No costó nada hacerme de estas tetas, ni convencer a mi madre que había sido enjaulada en un cuerpo de hombre. Gracias Servicio Social Andaluz, gracias psicóloga emporrada.

Soy mujer, mi cuerpo lo revela en cada paso. Soy alguien para explorar como el Amazonas, alguien para averiguarle sus quejidos, sus latidos. Esta Semana Santa iré nueva con mi corazón lleno de un antiguo sentimiento agradecido. Si hay tumulto, ellos llegarán a hacerme un círculo, no acercarse, como quien se da de bruces con un animal fantástico. Llevo años con gente sospechando de mí. Gente que les provoca la idea de los diferentes solo para hacerlos blanco de sus pedradas. Llevo mil años atosigada bajo otra piel, agobiada por voces diciendo: “Sigue. Llegarás al final si sabes ser fiel. Llegarás, el goce está en el camino, pero la meta será una vagina”.

Seguí. He limpiado suelos, recogido basura, hice un curso de monitora cultural, he pintado casas y he despintado santos.

He cantado en la Peña de la Liebre mucho, para dos borrachos heridos de compasión. He caminado como en una romería para llegar a la meta de poder operarme. Contando chistes de mariquitas absurdos, viendo señoritos cabalgando su sistemática expresión.

No quiero ser actriz, ni cantante, ni mucho menos puta. Quiero ser un ama de casa cualquiera, quejarme cuando no levantan la tapa del retrete dejando todo meado, quejarme de la vecina cuando asa sardinas los domingos. Solo quiero eso, Madre Santísima. Ser una paloma cagando todas las estatuas de quienes jamás se acuerdan de los débiles. Caprichosos ególatras son los héroes. Ellos lo hicieron porque lo tenían que hacer. Matar en las guerras, salvar a los reyes, servir al poder.

Perecidos a mí, pero jamás iguales.
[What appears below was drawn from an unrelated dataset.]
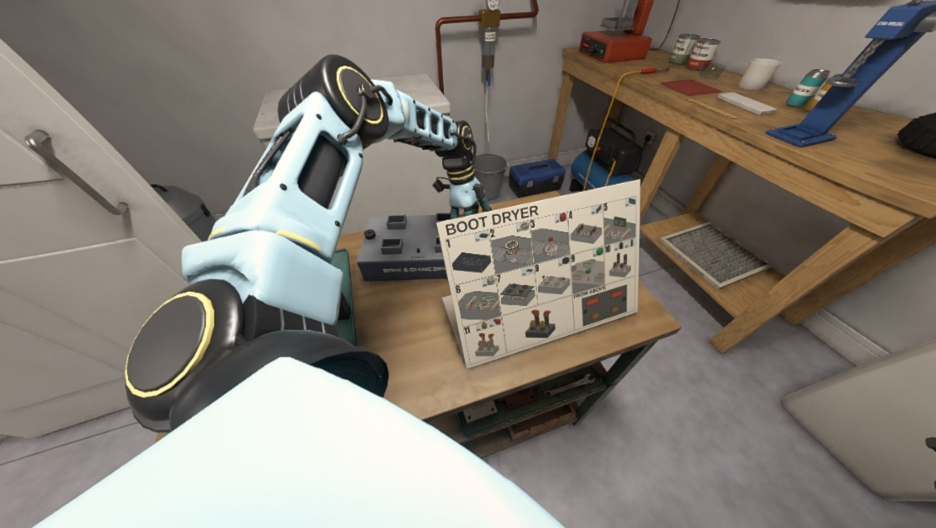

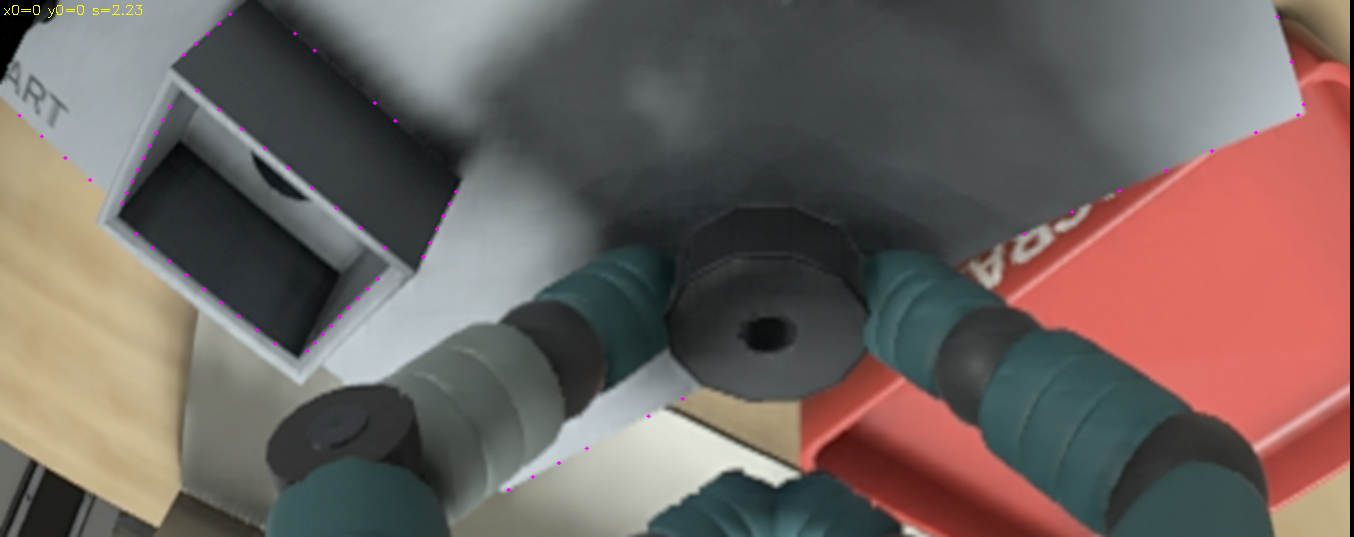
Tenía que ser Macarena, nunca Miguel. Conocer hombres bárbaros que se reían a patadas. Animales sanguinarios sobre el rebaño. Esos son los “normales” actuando normalmente contra el diferente.
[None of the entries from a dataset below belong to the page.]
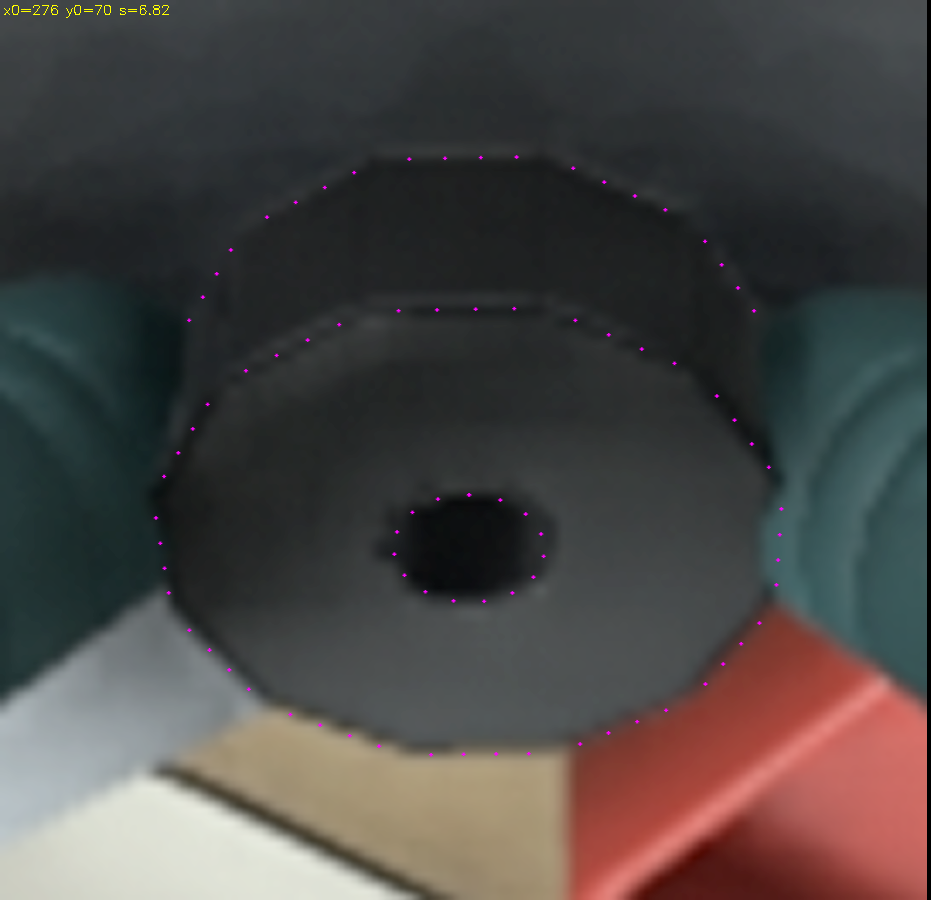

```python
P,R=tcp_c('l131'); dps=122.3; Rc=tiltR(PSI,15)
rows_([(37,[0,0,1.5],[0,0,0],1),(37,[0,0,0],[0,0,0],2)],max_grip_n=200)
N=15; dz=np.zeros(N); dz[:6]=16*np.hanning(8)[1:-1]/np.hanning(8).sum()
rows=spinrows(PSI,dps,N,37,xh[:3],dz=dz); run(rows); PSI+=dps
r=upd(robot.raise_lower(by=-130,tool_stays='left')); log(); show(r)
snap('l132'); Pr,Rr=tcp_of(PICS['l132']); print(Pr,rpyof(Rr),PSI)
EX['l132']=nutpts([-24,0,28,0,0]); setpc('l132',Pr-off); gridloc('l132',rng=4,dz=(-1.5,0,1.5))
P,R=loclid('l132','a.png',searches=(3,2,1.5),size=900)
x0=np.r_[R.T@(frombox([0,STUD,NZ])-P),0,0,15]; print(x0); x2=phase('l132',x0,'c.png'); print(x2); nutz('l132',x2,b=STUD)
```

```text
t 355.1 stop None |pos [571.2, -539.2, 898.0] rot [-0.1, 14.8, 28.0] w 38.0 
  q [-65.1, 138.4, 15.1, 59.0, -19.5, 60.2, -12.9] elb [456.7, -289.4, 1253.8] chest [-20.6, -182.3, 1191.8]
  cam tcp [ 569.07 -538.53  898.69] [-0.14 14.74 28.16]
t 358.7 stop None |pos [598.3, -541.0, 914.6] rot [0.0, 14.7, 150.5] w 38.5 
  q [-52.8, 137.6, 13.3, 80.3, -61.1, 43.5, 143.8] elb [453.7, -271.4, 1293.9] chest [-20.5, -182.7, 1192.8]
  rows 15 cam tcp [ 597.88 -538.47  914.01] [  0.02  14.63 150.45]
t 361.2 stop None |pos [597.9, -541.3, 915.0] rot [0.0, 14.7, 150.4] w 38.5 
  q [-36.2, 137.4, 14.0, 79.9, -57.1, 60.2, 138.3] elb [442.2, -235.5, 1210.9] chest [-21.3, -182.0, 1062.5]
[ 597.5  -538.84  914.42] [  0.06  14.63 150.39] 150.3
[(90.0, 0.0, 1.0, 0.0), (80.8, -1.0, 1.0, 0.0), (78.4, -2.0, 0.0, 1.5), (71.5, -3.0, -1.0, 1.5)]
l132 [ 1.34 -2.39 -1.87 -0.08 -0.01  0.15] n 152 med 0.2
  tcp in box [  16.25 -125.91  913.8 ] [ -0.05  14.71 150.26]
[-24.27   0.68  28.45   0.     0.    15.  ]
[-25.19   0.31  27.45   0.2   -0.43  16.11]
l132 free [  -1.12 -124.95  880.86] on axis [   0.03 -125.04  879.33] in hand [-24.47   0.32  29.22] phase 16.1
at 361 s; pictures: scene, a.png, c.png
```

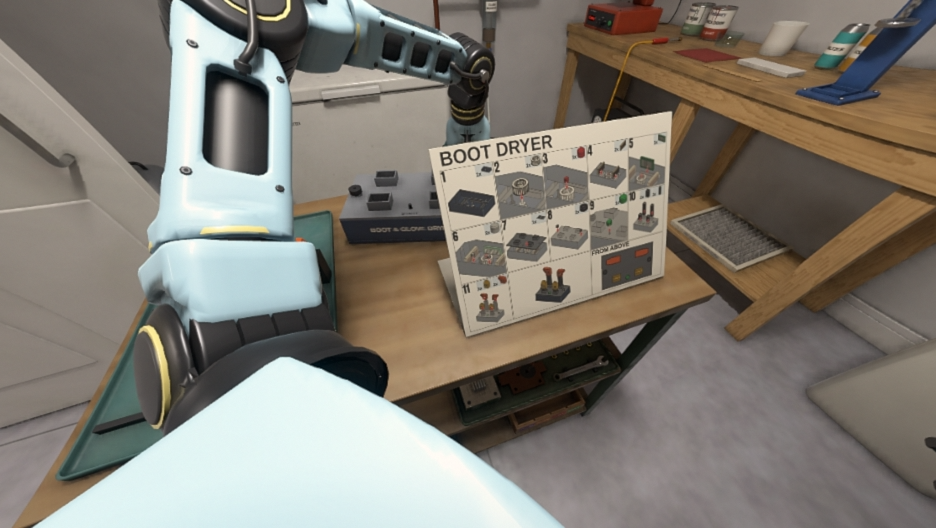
Cuando le conté al padre Carlos Inmaculato, mi procesión interna, él iba a los toros. Se lo conté por eso. Padre: “quiero ser mujer”. Dio un golpe al confesionario diciendo que lo mío era de locos. Todas las avemarías no me salvarían, que aprenda a resignarme, no a re-asignarme

Pero ¿ven? la Semana Santa anterior su luz de Madre Santísima me dio permiso, habíamos conectado. Ella estaba conmigo:”Opérate”, así me dijo “opérate”, oí claramente esa orden, la hice mi pancarta oficial en la manifestación más multitudinaria de mi vida. Joder ya que todos pueden ondear banderas, ¿por qué yo no?
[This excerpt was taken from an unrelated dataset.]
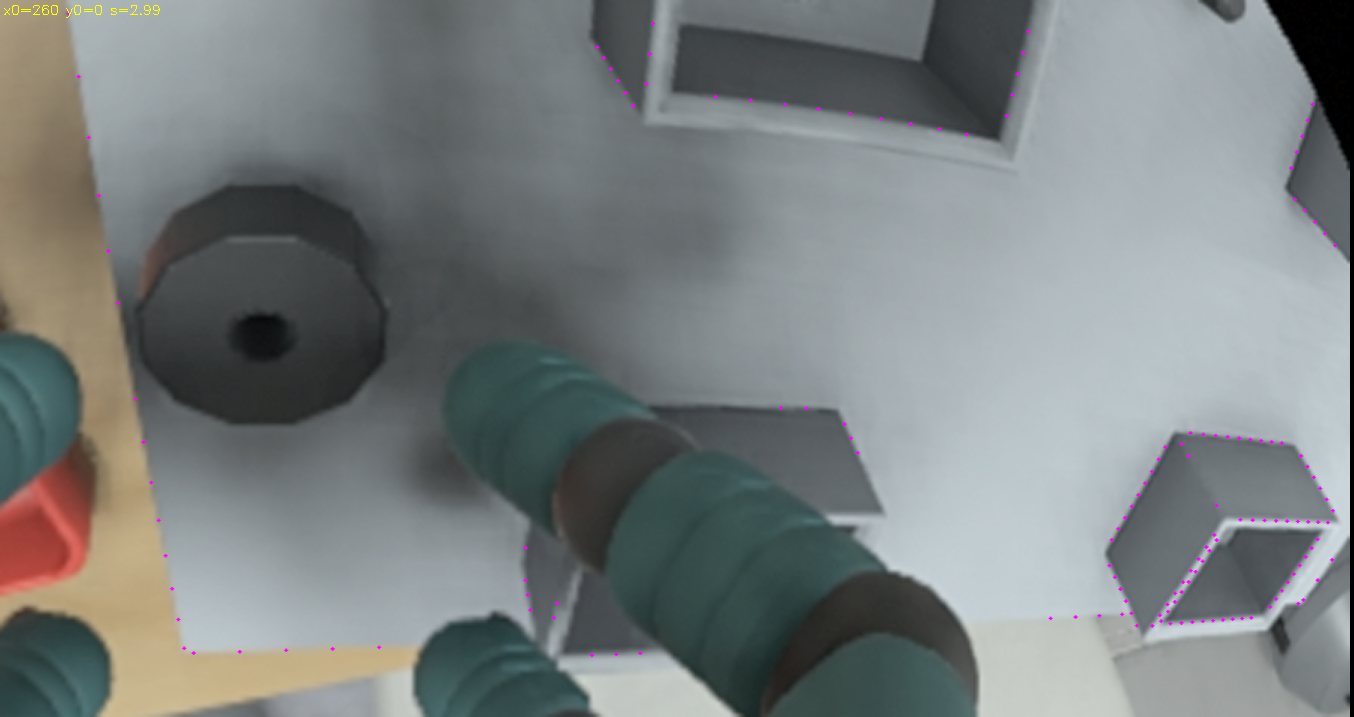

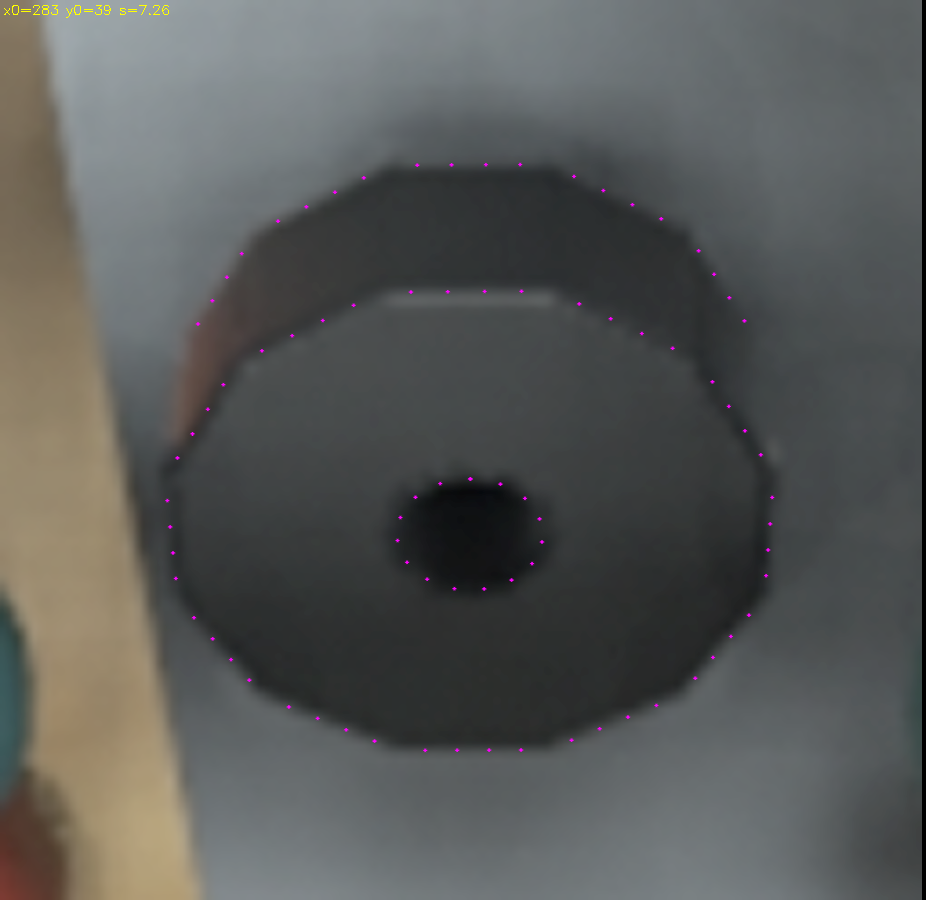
Cuando la barba comenzó a desaparecer sentí que un día más me iba acercando. Cuando los pechos se endurecieron algo de mi había perdido el terrible norte de hallarme siempre al centro del dolor.

Todo fue fácil desde entonces .Los socialistas me hicieron el favor, o los ruegos exagerados en Semana Santa. “Madrecita Virgen quítame esto que cuelga, quítamelo de una vez Virgencita”. En el quirófano cuando llegó el doctor bisturí. Alucinada y anestesiada, vi como avanzabas en medio del erotismo sevillano. Tu paso invadió toda la luz de la sala de operaciones. Esas niñas vestidas de mujeres viejas, esos viejos maquillados con juventud eterna, esas señoras bajo el barco de sus peinetas. Esos niños hombres con gomina, señalando una erección aplacada. Todos derechos, derechitos como si no tuvieran nada izquierdo en su cuerpo. Llenos de su riqueza por derecho, andando hipnotizados, erguidos y mucho más derechos que los cipreses cautelando un cementerio. Derechos como si el derecho de vivir lo tuvieran monopolizado y los demás fuéramos siniestros. Todo eso, virgencita, mientras una lágrima dolorosa corría por esas mejillas del hombre equivocado que fui, escuchando mi entrada en el paraíso terrenal, con una música de banda municipal y muchos jadeos de soportar peso humano celestial. Tus cargadores mi flor del cielo… llevando mi cuerpo nuevo, saliendo del infierno.

Soy mujer hecha e izquierda, una Macarena virgen, como tú.

Iridiscente, blanca de amor, casi eterna.